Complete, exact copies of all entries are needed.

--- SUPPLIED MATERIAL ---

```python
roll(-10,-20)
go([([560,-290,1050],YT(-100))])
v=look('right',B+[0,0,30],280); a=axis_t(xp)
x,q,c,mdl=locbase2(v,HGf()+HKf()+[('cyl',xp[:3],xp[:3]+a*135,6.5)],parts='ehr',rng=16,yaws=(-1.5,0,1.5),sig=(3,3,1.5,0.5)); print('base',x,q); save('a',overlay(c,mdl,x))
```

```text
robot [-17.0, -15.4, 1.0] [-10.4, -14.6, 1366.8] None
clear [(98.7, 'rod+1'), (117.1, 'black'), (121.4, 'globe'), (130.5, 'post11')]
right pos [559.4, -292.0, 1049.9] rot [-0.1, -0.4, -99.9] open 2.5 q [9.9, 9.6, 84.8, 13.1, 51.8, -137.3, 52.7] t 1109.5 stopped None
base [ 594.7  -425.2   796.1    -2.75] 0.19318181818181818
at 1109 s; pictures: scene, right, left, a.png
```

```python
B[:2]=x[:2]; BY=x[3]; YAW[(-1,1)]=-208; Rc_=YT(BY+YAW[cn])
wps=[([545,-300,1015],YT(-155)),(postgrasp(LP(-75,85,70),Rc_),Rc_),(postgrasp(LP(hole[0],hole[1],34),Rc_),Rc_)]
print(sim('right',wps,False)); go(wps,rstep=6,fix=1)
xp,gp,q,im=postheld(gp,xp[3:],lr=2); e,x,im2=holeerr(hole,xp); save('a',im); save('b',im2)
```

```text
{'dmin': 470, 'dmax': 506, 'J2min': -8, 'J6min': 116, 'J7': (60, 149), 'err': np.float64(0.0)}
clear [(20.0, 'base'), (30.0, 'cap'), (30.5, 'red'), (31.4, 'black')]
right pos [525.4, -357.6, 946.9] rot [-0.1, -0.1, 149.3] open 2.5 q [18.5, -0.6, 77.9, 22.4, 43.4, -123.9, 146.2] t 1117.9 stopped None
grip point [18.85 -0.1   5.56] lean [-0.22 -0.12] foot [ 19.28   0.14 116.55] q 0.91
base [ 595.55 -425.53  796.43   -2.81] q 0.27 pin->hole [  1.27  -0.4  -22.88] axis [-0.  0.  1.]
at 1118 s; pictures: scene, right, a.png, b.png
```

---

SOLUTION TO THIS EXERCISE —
```python
roll(-10,-20)
go([([560,-290,1050],YT(-100))])
v=look('right',B+[0,0,30],280); a=axis_t(xp)
x,q,c,mdl=locbase2(v,HGf()+HKf()+[('cyl',xp[:3],xp[:3]+a*135,6.5)],parts='ehr',rng=16,yaws=(-1.5,0,1.5),sig=(3,3,1.5,0.5)); print('base',x,q); save('a',overlay(c,mdl,x))
```

```text
robot [-17.0, -15.4, 1.0] [-10.4, -14.6, 1366.8] None
clear [(98.7, 'rod+1'), (117.1, 'black'), (121.4, 'globe'), (130.5, 'post11')]
right pos [559.4, -292.0, 1049.9] rot [-0.1, -0.4, -99.9] open 2.5 q [9.9, 9.6, 84.8, 13.1, 51.8, -137.3, 52.7] t 1109.5 stopped None
base [ 594.7  -425.2   796.1    -2.75] 0.19318181818181818
at 1109 s; pictures: scene, right, left, a.png
```

```python
B[:2]=x[:2]; BY=x[3]; YAW[(-1,1)]=-208; Rc_=YT(BY+YAW[cn])
wps=[([545,-300,1015],YT(-155)),(postgrasp(LP(-75,85,70),Rc_),Rc_),(postgrasp(LP(hole[0],hole[1],34),Rc_),Rc_)]
print(sim('right',wps,False)); go(wps,rstep=6,fix=1)
xp,gp,q,im=postheld(gp,xp[3:],lr=2); e,x,im2=holeerr(hole,xp); save('a',im); save('b',im2)
```

```text
{'dmin': 470, 'dmax': 506, 'J2min': -8, 'J6min': 116, 'J7': (60, 149), 'err': np.float64(0.0)}
clear [(20.0, 'base'), (30.0, 'cap'), (30.5, 'red'), (31.4, 'black')]
right pos [525.4, -357.6, 946.9] rot [-0.1, -0.1, 149.3] open 2.5 q [18.5, -0.6, 77.9, 22.4, 43.4, -123.9, 146.2] t 1117.9 stopped None
grip point [18.85 -0.1   5.56] lean [-0.22 -0.12] foot [ 19.28   0.14 116.55] q 0.91
base [ 595.55 -425.53  796.43   -2.81] q 0.27 pin->hole [  1.27  -0.4  -22.88] axis [-0.  0.  1.]
at 1118 s; pictures: scene, right, a.png, b.png
```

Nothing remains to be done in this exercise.